In 2003 Solana Beach outlawed smoking on the beach. In the following years communities from Del Mar to Oceanside followed suite. Beachless Poway, along with other North County municipalities, outlawed smoking in city parks.
Last year the northern California city of Belmont approved an ordinance that would restrict smoking not only in the workplace but also in all multilevel, multi-unit housing—a restriction so comprehensive that a total ban on smoking seems the next logical step.
Recently the San Diego City Council, responding to a booze-fueled melee in Pacific Beach, passed a one-year trial ban on alcohol consumption on city beaches—a ban that has been met with an apparently successful petition calling for a public vote on the measure.
On another restrictive front, the California Coastal Commission recently published a 236-page staff report that warned against completing a toll road (Highway 241) on the San Diego-Orange County line because the project might threaten the Pacific pocket mouse and arroyo toad populations.
Topping those news items, the California Energy Commission was recently pushing revisions in its Building Energy Efficiency Standards that would mandate “programmable communicating thermostats” in all new residential buildings. These thermostats would have contained a non-removable Radio Data System that allowed state officials to set temperatures during “emergency events.” Fortunately, protests have caused the Commission to rethink this non-overridable feature.
What all these developments have in common is government control—a “helping hand” that reaches from the beach to your living room and that covers concerns as varied as cigarette-butt litter to the number of arroyo toads living near the ocean.
Last week the North County Times published columnist Rich Lowry’s review of Jonah Goldberg’s new book, “Liberal Fascism” (Jan. 10, “Who you calling ‘fascist’?”).
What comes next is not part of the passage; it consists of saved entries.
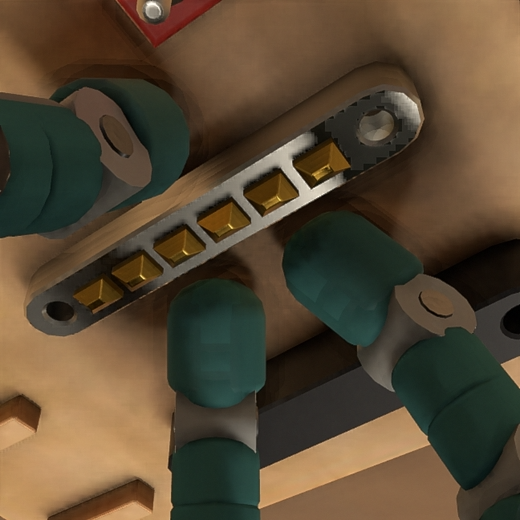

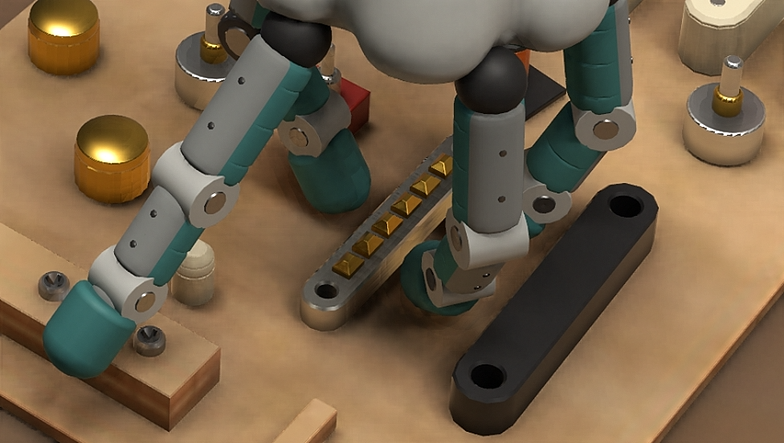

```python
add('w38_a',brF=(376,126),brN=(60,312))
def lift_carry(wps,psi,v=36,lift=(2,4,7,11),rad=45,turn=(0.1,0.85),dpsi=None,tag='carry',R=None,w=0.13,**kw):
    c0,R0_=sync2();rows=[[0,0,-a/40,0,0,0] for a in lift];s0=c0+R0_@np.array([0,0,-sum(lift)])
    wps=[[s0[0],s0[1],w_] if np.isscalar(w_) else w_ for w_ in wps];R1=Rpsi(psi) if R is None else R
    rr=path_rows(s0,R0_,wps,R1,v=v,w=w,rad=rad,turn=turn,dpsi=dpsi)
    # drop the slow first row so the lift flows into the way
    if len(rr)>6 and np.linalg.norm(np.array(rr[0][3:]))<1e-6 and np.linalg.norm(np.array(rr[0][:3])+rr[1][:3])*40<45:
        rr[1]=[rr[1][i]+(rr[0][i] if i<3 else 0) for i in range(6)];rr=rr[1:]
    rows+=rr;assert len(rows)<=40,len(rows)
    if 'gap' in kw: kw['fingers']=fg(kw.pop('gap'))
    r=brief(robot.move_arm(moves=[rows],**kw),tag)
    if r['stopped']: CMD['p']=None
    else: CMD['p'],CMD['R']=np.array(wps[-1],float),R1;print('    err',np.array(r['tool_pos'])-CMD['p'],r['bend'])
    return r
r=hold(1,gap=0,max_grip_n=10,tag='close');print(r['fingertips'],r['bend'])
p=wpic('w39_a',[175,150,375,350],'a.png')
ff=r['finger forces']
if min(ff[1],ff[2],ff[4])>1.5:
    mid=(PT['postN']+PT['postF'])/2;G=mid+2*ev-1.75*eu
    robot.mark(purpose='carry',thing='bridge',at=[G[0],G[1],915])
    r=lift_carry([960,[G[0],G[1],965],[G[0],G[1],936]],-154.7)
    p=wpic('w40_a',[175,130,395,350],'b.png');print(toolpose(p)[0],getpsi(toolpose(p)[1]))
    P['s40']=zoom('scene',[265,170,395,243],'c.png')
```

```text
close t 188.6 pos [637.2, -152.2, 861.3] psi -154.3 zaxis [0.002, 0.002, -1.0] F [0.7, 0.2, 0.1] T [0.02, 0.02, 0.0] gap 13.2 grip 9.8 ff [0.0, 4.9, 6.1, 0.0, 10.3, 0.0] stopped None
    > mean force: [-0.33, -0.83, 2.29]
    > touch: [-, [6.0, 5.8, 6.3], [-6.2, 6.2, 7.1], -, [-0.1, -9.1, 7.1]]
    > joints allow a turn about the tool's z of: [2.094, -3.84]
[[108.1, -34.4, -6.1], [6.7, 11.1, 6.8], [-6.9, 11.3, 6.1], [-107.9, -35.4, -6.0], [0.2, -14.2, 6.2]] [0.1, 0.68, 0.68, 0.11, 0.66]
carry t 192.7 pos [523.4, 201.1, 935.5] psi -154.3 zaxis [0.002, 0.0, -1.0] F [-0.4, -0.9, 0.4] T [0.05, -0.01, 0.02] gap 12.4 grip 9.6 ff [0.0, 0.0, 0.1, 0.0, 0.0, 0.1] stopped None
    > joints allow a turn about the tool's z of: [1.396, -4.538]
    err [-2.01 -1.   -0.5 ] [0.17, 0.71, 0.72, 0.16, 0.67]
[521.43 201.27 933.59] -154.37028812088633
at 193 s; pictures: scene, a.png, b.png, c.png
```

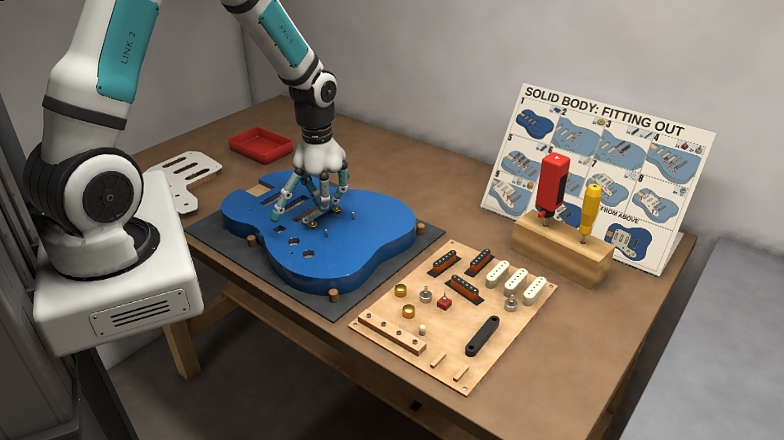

Goldberg, Lowry notes, points to the historical and ideological links between fascism and the state-centered policies of the left—policies that suppress individual freedom and private group rights for the sake of the whole.
According to Lowry’s Goldberg, “liberal fascism” is “pacifist rather than militaristic and feminine rather than masculine in its orientation, but it also seeks to increase the power of the state and overcome tradition in sweeping crusades pursued with the moral fervor of war.”
While I don’t fancy encounters with streams of smoke at the beach or at city parks, I’m more concerned about the way powerful groups are transforming almost every aspect of life into a matter requiring state intervention. Already a drumbeat for regulating fast food is building—a drumbeat that will grow frenetic as healthcare is socialized.
As for arroyo toads, I’d wager a Franklin that Coastal Commission staff doesn’t give a kangaroo rat’s behind about endangered species—that their real agenda involves a “holistic” vision of a non-capitalist society with them at the controls.
In 1981 Professor Daniel Callahan composed an article (“Minimalist Ethics”) that warned of a morally neutered society where all matters of conduct become, by default, legal issues. Goldberg might note that “liberal fascism” flourishes in a culture where self-control has become passé.